Tunisinos manifestam-se contra Saied durante o Dia da República da Tunísia em Túnis, em 25 de julho de 2023. A placa em árabe diz: ‘Liberdade para todos os presos políticos’ (Hassene Dridi/AP Photo)

“A Tunísia precisa de dinheiro imediatamente. Mal posso esperar”, disse ele.

A legislação – se aprovada, como parece provável – ameaçaria a independência do banco e, ao desvalorizar a sua própria moeda, arriscaria desencadear uma onda de inflação que o seu governador cessante, Marouan Abassi, comparou anteriormente à da Venezuela, onde aumentos percentuais no custo de bens e serviços são agora medidos na casa das centenas.

O Banco Central autorizou um breve ataque às suas reservas em 2020 e libertou 2,8 mil milhões de dinares (cerca de 900 milhões de dólares) ao abrigo de legislação excepcional para ajudar a combater a propagação da COVID-19. Na altura, os organismos internacionais, incluindo o FMI, ficaram satisfeitos em renunciar às implicações da medida, dadas as circunstâncias que eram, em qualquer medida, sem precedentes.

O Banco Central continuou a ser um pilar respeitado do Estado tunisino, mantendo um amplo controlo sobre as taxas de juro, ajudando a mitigar os piores efeitos do declínio económico do país e revelando-se vital para manter a confiança dos financiadores internacionais, como o FMI e o Banco Mundial.

“Os bancos centrais… confiam na sua independência”, disse o economista Aram Belhaj, da Universidade de Cartago.

Além do seu papel fundamental em ajudar a controlar a inflação através da fixação das taxas de juro, também amarram as mãos dos políticos, explicou Belhaj.

“Se tivermos políticos com poderes irrestritos, eles usarão o banco central para financiar despesas, possivelmente financiando objectivos eleitorais. Portanto, a independência do banco central é crucial. Isso efetivamente limita a pressão política”, disse ele.

Profissionais de saúde tunisianos participam de protesto
Trabalhadores de saúde tunisianos protestam durante uma greve geral organizada por sindicatos exigindo aumentos salariais e mais apoio governamental em Túnis em 18 de junho de 2020, à medida que o desemprego e a pobreza aumentam (Arquivo: Hassene Dridi/AP Photo)

Embora a legislação actual não marque explicitamente o fim da independência do banco, põe em causa uma lei de 2016 que separa o Estado do banco central e é objecto de críticas presidenciais esporádicas.

“A nova legislação não faz parte de uma abordagem mais ampla que permitiria ao Banco Central integrar-se (com a economia) ou envolver-se mais nas questões de crescimento e desenvolvimento”, disse Belhaj.

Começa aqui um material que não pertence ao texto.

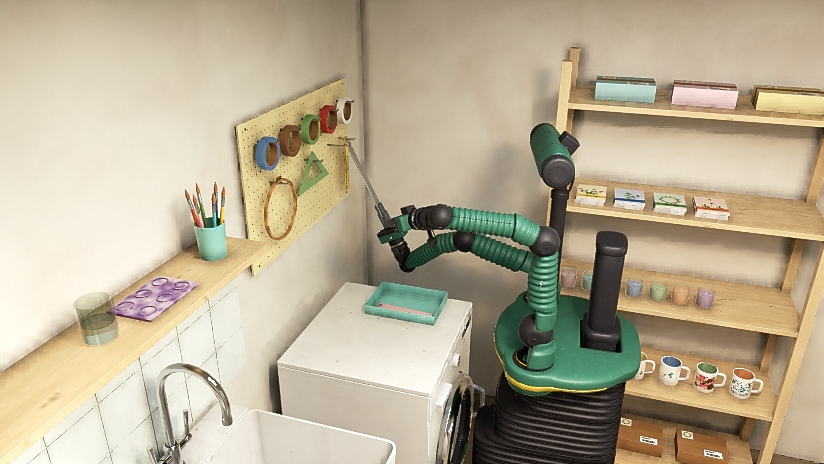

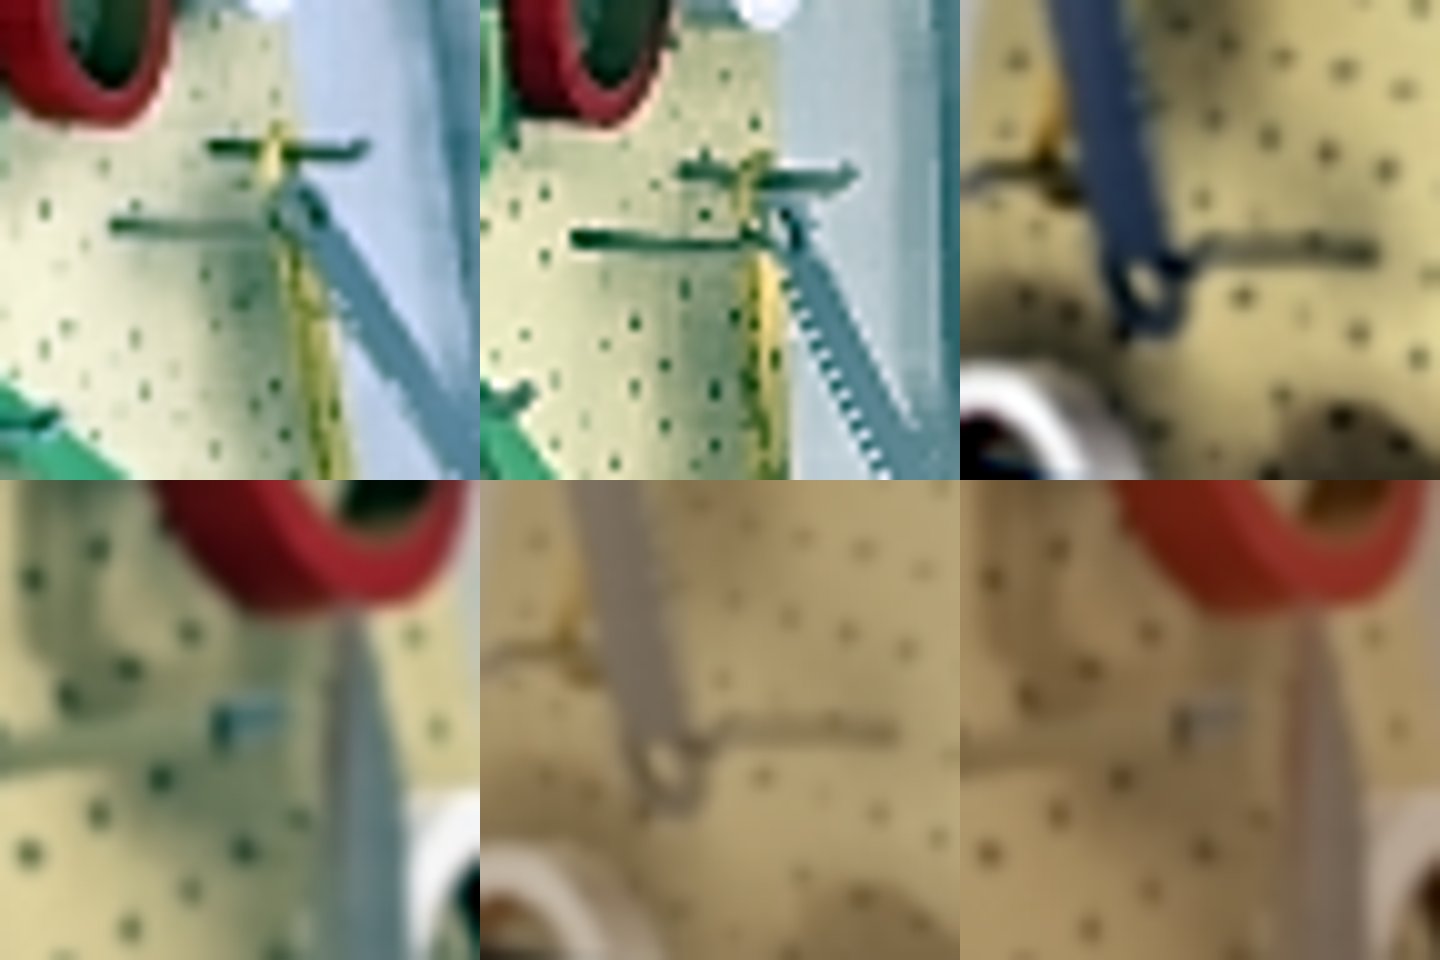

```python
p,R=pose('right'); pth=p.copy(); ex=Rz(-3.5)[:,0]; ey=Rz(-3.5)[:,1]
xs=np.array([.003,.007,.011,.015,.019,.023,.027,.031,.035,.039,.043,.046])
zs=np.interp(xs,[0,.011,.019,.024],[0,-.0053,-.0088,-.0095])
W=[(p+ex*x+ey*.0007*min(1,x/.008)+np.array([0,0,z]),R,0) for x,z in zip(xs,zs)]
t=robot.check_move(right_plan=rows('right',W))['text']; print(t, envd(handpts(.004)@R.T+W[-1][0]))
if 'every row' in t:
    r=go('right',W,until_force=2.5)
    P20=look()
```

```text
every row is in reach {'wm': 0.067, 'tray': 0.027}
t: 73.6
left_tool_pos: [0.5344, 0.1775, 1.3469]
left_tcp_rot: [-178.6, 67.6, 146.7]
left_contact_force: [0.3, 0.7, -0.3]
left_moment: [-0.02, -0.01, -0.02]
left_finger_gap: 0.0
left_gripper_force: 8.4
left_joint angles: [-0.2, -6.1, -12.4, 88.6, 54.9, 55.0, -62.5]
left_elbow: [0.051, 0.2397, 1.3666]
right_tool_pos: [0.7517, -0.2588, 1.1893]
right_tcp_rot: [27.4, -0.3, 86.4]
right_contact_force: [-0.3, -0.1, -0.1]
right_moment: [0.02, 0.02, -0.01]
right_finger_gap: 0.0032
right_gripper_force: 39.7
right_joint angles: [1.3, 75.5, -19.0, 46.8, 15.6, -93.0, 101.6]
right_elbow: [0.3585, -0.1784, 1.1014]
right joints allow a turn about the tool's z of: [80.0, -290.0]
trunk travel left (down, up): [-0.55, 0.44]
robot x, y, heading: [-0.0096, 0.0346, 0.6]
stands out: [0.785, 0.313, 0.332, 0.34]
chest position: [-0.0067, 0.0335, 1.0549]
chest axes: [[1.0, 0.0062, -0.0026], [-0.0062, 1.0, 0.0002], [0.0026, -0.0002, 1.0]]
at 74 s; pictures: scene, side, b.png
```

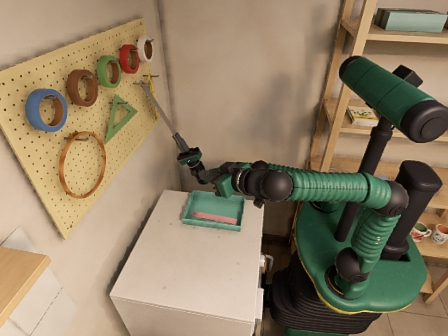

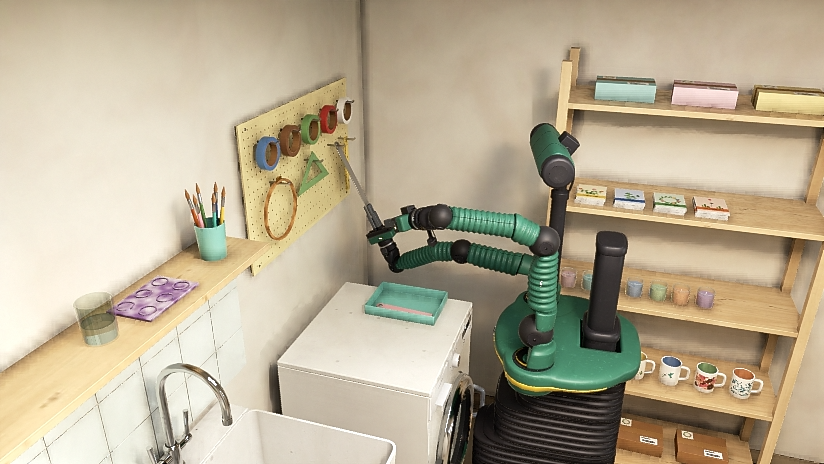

“É apenas uma modificação que permite ao governo obter um adiantamento de 7 mil milhões de dinares tunisinos (2,24 mil milhões de dólares) – o que é uma quantia incrivelmente grande – para financiar o défice orçamental”, disse ele.

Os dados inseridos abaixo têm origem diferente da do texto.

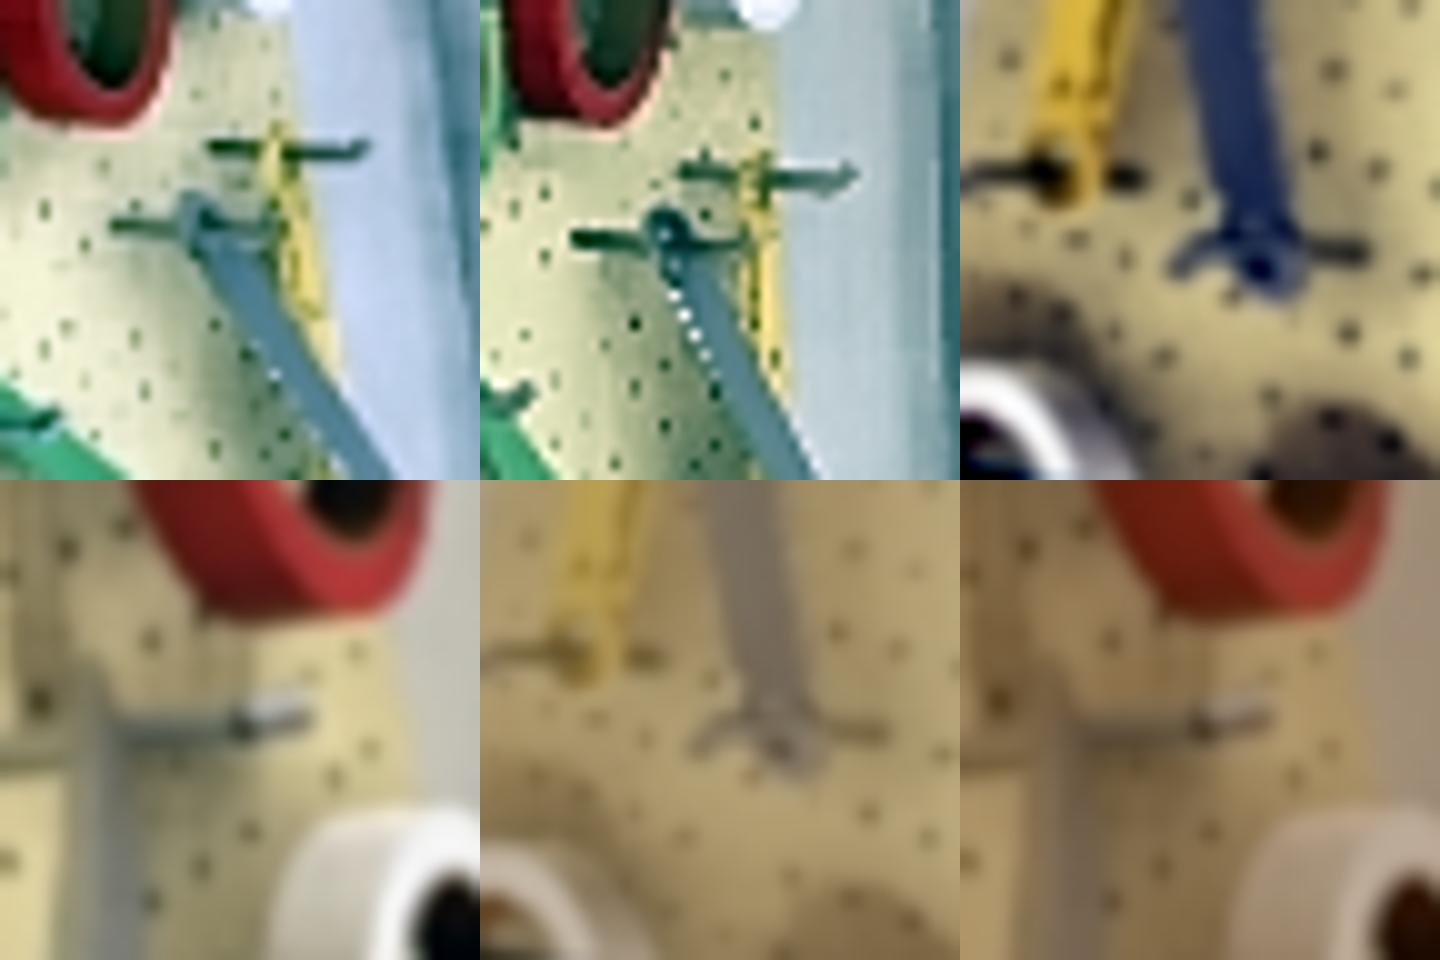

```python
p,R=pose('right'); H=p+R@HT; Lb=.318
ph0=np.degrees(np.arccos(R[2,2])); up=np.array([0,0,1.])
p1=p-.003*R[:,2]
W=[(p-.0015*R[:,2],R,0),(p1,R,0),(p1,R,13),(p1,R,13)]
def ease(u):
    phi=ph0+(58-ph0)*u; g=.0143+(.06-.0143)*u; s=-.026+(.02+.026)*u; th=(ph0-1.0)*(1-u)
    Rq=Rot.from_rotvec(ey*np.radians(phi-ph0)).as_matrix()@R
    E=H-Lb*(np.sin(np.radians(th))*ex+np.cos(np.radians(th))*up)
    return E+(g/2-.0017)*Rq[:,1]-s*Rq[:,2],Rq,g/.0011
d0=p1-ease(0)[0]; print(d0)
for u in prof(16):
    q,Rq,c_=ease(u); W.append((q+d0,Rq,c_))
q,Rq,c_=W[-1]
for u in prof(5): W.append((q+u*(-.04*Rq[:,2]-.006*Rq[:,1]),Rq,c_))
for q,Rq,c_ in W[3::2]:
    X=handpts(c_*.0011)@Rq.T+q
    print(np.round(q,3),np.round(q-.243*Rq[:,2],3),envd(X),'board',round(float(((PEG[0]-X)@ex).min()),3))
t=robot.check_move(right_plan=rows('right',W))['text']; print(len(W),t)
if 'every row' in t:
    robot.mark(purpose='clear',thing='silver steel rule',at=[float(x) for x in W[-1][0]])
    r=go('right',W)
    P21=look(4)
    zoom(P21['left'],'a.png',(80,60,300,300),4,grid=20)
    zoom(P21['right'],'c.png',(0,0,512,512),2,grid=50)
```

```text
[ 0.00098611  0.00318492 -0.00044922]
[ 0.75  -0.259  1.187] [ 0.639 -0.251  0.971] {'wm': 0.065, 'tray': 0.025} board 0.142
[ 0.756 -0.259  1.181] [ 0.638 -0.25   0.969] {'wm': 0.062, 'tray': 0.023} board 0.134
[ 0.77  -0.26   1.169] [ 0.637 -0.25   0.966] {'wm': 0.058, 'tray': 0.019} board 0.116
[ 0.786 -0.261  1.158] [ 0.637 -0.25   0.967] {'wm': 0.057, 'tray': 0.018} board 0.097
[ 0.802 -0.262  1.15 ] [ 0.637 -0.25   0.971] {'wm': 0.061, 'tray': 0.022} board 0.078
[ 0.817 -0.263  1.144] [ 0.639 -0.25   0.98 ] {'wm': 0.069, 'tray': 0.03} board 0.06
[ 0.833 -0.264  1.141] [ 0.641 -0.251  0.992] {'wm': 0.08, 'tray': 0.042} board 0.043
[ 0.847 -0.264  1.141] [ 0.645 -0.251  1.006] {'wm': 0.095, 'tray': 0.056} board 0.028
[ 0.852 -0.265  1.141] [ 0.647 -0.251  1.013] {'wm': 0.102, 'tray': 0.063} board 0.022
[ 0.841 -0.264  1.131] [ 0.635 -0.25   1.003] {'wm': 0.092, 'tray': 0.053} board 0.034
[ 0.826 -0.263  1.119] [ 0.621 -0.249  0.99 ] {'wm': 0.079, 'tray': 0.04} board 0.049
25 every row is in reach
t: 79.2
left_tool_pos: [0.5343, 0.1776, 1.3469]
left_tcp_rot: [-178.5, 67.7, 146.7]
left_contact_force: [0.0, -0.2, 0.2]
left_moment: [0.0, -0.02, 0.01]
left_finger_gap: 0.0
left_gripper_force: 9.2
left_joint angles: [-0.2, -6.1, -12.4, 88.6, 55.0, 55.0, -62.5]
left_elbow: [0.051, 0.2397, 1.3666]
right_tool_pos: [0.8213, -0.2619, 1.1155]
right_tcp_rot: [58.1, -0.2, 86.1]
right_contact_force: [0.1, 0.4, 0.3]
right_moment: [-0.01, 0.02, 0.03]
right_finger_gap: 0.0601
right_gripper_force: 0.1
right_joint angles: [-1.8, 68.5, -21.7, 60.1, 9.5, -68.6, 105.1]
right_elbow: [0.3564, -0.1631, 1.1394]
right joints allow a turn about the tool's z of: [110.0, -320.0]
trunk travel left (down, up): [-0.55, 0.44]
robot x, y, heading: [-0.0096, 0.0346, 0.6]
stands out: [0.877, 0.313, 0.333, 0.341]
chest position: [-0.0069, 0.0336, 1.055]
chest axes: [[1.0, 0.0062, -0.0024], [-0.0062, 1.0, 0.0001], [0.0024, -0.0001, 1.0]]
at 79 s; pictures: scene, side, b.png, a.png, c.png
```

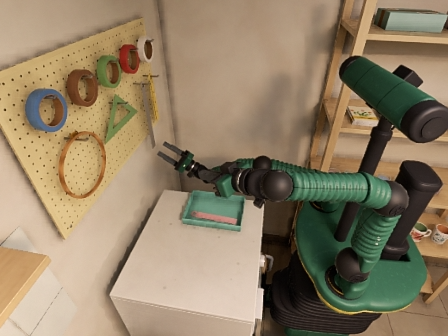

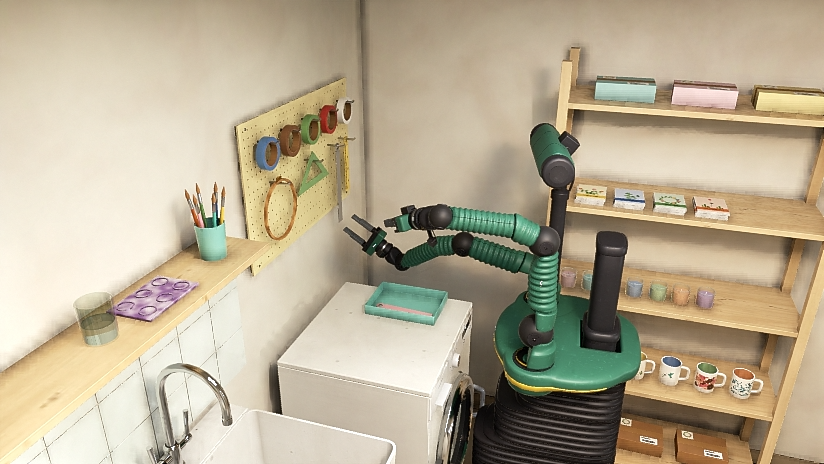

A Tunísia estava em negociações com o FMI para um resgate adicional de 1,9 mil milhões de dólares. No entanto, o que parecia ter sido um acordo finalizado foi rejeitado pela Tunísia em Abril, quando Saied rejeitou os “ditames estrangeiros” do organismo destinados a reduzir os gastos com subsídios e salários governamentais – considerados, per capita, entre os mais elevados do mundo.

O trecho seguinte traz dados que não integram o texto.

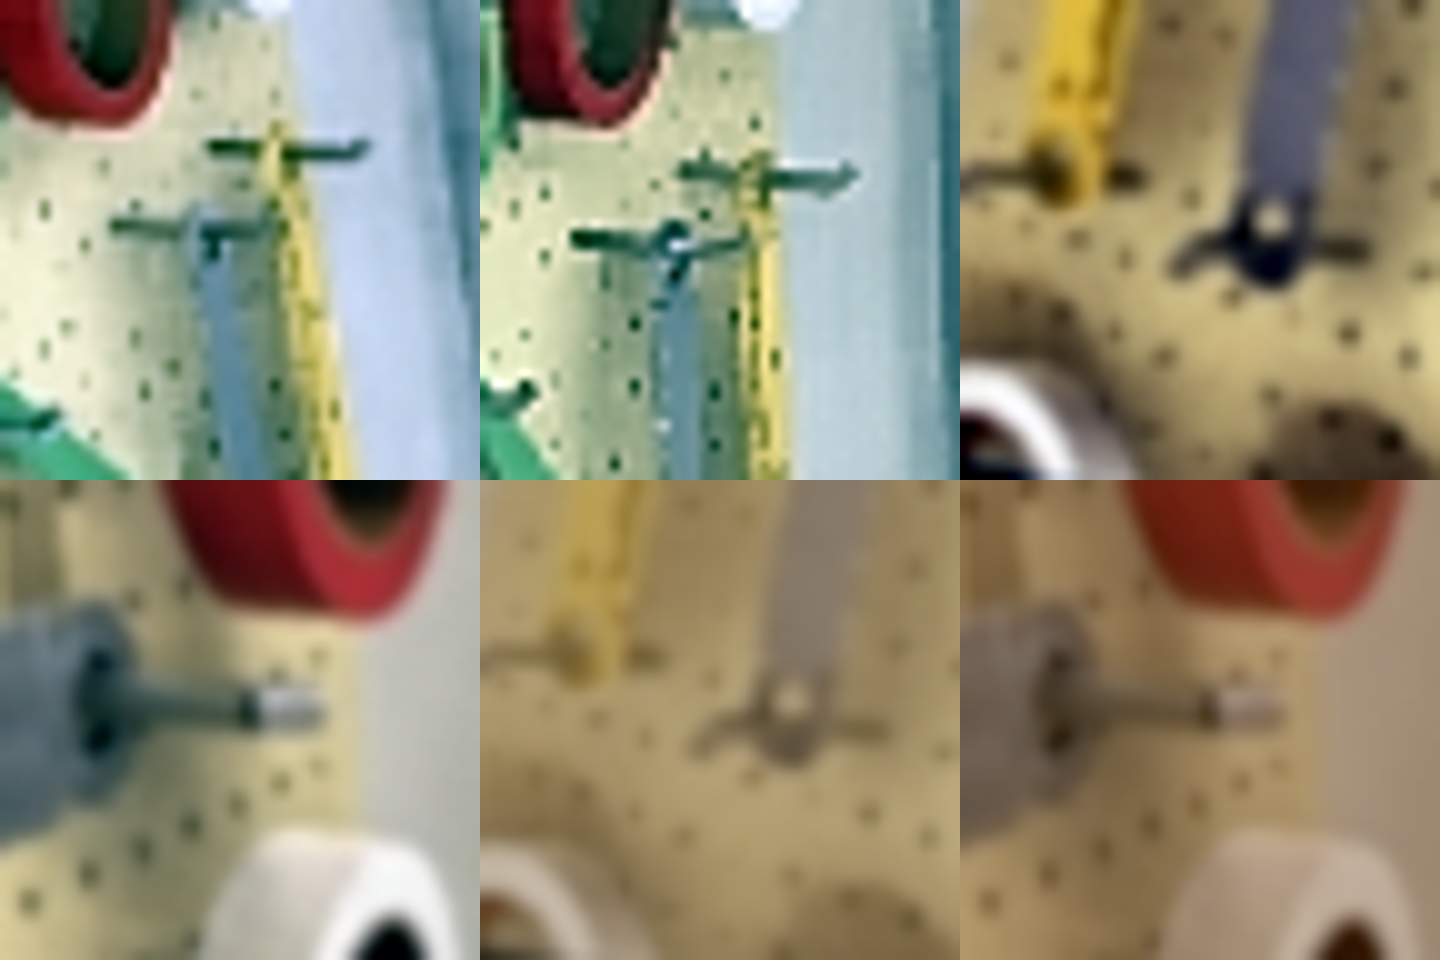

“Isso fala tanto sobre desespero quanto qualquer outra coisa. Isso nos diz que o estado não tinha outras opções. Eles precisavam de capital e precisavam dele imediatamente. Todas as outras opções exigiriam negociações e tempo”, disse Meddeb.

“Além disso, nem sequer sabemos de que fundos o governo está a recorrer, e isso é fundamental. Se tentar aceder às reservas cambiais do banco, arrisca-se à desvalorização do dinar pela Tunísia. Se aceder às nossas reservas internas, estaremos essencialmente a imprimir o nosso próprio dinheiro para pagar as nossas contas.

“Nenhum dos dois faz da Tunísia uma opção particularmente atraente para investidores ou financiadores.”